Because here’s the thing: being aro doesn’t mean that you don’t love people. It doesn’t mean that you don’t care for folks deeply, that people aren’t important to you or that they don’t bring value, joy and companionship into your life. It just means that – as you said – you don’t necessarily feel eros, the hearts-and-flowers-oxytocin-and-cartoon-birds kind of love. But there are many different kinds of love. There’s philia, the love felt in strong friendships, with affection and support and caring. There’s storge, the love of families, with compassion and empathy. And there’s agape, the sort of unconditional and selfless love for others. Just because you may not get ye olde butterflies and cherubs kind doesn’t mean you don’t love people or have strong connections with them; it just means that you don’t feel that specific kind of love. The other forms are no less valid and, critically no less important.

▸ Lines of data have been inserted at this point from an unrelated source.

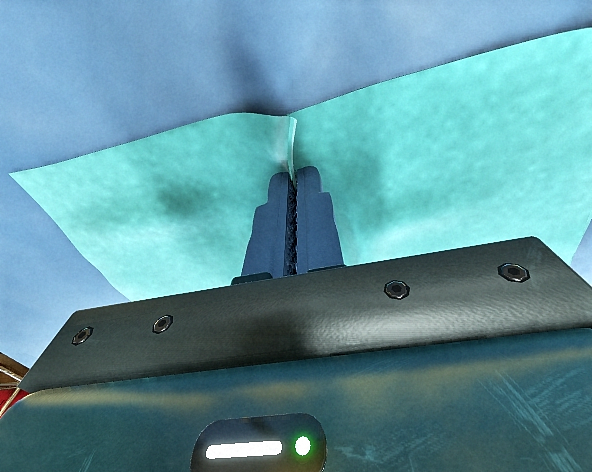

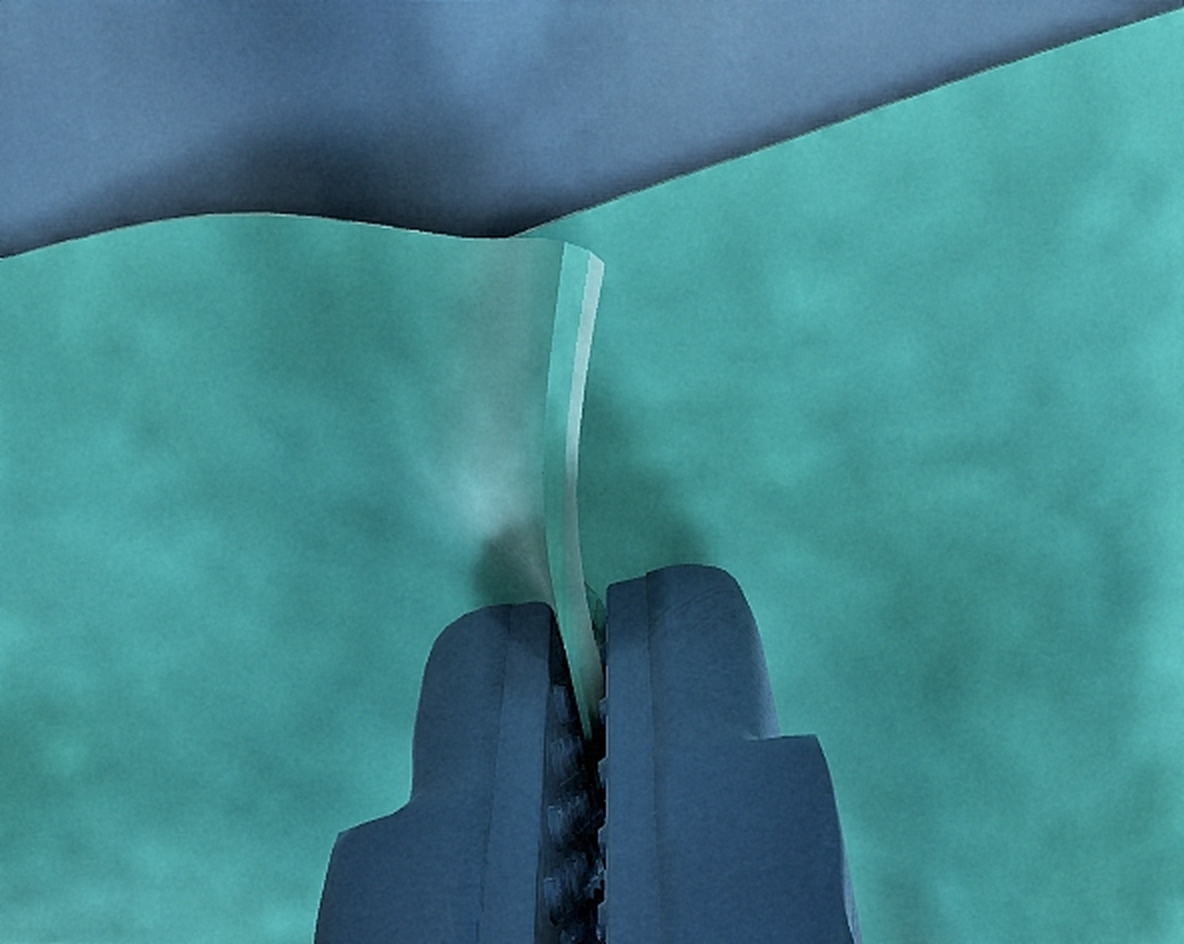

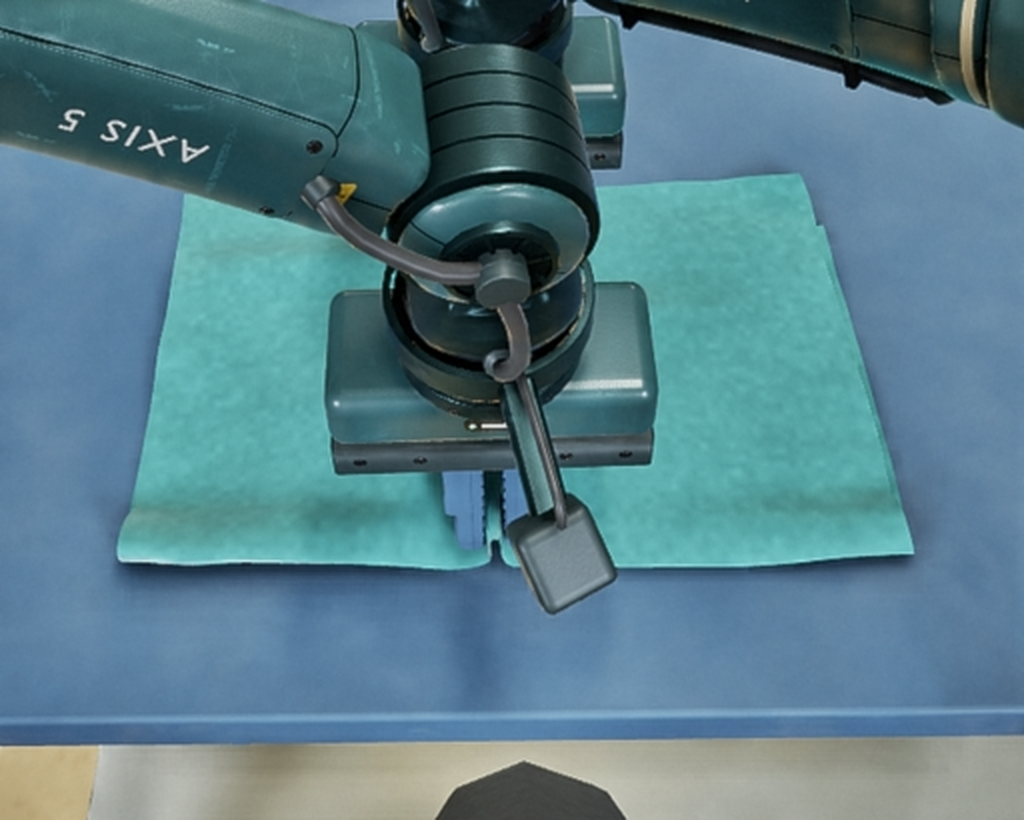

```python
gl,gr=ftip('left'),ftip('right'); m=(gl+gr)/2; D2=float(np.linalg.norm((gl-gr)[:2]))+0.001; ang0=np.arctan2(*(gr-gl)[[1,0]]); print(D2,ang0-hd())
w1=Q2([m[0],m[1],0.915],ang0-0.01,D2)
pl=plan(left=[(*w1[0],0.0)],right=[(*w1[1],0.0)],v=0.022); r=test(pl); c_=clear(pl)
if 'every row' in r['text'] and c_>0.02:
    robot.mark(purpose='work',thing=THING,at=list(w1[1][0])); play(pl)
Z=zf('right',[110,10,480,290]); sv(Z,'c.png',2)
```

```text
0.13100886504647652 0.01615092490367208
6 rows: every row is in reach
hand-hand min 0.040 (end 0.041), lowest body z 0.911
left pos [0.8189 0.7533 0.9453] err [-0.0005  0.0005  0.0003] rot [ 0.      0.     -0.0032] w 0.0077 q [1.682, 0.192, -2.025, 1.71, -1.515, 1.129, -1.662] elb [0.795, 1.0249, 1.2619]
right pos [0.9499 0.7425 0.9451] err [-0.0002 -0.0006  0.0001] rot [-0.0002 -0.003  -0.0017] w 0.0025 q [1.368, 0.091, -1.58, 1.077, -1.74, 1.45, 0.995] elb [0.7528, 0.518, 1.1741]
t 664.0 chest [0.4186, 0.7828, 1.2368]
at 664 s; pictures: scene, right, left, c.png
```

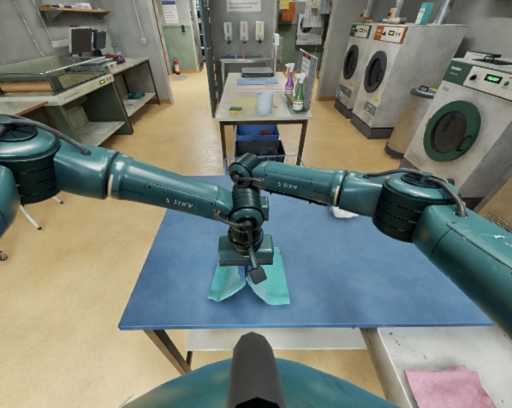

So yes, it is entirely possible to be aromantic and be long-term relationship material, just as it’s possible to be asexual and still be relationship material. Neither of these means that you’re broken, faulty or defective. The key, in both cases, is that those relationships will have to be with the right people. That, unfortunately, narrow down the potential dating pool because you want to find folks who grok that this isn’t about them. It’s not that they’re just not “special” enough to unlock your heart, any more than a man isn’t “special” enough to convince a lesbian to go straight. It’s just who you are and how you’re built. You want to make sure that the folks you date are people who understand that this is how you are and not that your lack of interest in romantic love (or sex, for ace folks) says anything about them.
This, admittedly, can be difficult. When people find out that love, as we tend to think of it, is off the table, they’re going to bail. That’s fine; those are folks who are self-selecting out of your dating pool and, in doing so, are doing you a favor. Unfortunately, there’re also a lot of folks who will say that they get it, even as they have the emotional equivalent of their fingers crossed behind their backs.
Um… not that I would know anything about that. Ahem.
The folks who are going to be right for you are going to be the ones who understand that there’s more to love than eros, and that the other kinds of love are just as important and significant. Maybe that will mean being open to polyamory, or dating folks who have no problem looking outside of their relationship for that sort of emotional fulfillment. Or it may mean a companionate relationship, where romantic love isn’t as important as the connection, support and affection you have for one another. Fortunately, the world is starting to wake up to the possibilities of many different kinds of long-term, committed relationships that aren’t just the standard issue version we’ve grown up with. Broadening our definitions of what commitment means or what love means creates more room for relationships that may not look like the norm, but are just as important and significant to the folks who share them.
Now, the ones that will hurt the most are the ones who’ll honestly mean it when they say that they’re cool with it, but who turn out not to be able to handle it. The ones who enter into a relationship in good faith but who, for whatever reason, can’t accept that the fact that you don’t love them the way they would prefer doesn’t mean that you don’t love them at all or in the way that you do. Unfortunately, you can’t protect someone from their own choices, nor can you prevent someone from getting their heart broken; the only thing you can do is love them as best you can in the ways that you do… even if that means having to let them go.
But then again: that’s true of everyone, ace, aro or otherwise. Love’s a full-contact sport, and that means there’s always a chance of getting hurt.
As always, though, it’s not about being safe. There is no reward without risk. Nobody promised you – or anyone else – a frictionless life free from risk. They just said that it would be worth the risk.